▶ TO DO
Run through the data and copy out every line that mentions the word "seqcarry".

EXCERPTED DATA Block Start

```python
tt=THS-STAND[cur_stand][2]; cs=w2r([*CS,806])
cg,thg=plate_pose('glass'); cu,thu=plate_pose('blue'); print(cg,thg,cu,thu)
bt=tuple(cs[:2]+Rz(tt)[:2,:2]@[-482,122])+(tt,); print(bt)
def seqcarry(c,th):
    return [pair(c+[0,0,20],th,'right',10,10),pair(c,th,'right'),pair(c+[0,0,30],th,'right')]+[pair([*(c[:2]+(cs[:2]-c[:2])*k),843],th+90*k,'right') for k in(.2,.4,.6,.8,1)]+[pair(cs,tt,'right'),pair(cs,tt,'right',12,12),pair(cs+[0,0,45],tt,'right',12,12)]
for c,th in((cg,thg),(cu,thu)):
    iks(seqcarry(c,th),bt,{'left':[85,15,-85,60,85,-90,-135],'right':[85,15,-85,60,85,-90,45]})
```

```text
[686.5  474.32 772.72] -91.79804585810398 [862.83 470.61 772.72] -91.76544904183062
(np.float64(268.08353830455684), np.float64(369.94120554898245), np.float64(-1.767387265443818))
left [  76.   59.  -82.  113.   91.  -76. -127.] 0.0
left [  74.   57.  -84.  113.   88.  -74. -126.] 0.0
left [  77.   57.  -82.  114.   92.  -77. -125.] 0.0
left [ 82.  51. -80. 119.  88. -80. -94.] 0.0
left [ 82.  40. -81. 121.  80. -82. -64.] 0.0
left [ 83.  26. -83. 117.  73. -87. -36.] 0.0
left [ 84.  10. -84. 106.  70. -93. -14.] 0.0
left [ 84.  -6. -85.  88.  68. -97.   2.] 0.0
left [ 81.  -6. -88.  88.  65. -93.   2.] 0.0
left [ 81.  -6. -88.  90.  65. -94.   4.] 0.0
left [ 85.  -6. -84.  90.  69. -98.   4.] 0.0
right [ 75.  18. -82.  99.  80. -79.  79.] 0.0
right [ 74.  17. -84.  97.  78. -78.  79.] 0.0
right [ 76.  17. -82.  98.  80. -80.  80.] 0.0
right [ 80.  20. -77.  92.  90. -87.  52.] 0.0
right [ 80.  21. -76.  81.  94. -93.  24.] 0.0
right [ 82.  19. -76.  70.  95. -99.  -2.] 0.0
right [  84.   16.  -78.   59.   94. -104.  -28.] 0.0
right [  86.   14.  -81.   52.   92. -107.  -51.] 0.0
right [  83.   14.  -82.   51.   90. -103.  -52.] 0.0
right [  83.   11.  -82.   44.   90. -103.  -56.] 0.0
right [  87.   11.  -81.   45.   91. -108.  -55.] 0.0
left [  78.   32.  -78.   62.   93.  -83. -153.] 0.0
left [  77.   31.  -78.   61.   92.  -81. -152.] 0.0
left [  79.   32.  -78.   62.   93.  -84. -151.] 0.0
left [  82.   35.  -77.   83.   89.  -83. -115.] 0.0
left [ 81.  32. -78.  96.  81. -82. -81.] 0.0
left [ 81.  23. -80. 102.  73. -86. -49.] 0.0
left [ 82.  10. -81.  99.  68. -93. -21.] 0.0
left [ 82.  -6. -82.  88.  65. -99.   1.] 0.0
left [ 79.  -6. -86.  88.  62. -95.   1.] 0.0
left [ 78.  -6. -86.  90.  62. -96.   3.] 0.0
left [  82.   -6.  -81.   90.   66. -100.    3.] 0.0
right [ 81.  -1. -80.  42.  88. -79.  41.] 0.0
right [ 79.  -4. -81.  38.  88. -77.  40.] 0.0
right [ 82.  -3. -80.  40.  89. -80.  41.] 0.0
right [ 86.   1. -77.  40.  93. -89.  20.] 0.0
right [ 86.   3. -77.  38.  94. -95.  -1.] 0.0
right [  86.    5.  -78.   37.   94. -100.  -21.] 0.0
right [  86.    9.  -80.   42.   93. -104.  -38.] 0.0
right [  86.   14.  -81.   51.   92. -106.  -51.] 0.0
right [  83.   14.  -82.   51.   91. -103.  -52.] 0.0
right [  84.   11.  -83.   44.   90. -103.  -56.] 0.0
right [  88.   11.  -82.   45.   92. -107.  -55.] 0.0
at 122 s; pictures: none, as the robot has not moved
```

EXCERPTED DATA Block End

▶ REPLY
def seqcarry(c,th):
    iks(seqcarry(c,th),bt,{'left':[85,15,-85,60,85,-90,-135],'right':[85,15,-85,60,85,-90,45]})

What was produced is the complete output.